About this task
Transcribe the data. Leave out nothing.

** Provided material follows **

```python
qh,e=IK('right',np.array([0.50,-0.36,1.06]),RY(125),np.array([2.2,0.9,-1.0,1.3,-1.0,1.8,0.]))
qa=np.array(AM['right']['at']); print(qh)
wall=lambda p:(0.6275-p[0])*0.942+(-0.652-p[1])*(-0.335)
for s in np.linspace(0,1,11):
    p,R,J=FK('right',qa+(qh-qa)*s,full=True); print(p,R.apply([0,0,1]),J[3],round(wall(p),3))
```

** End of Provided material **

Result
```python
qh,e=IK('right',np.array([0.50,-0.36,1.06]),RY(125),np.array([2.2,0.9,-1.0,1.3,-1.0,1.8,0.]))
qa=np.array(AM['right']['at']); print(qh)
wall=lambda p:(0.6275-p[0])*0.942+(-0.652-p[1])*(-0.335)
for s in np.linspace(0,1,11):
    p,R,J=FK('right',qa+(qh-qa)*s,full=True); print(p,R.apply([0,0,1]),J[3],round(wall(p),3))
```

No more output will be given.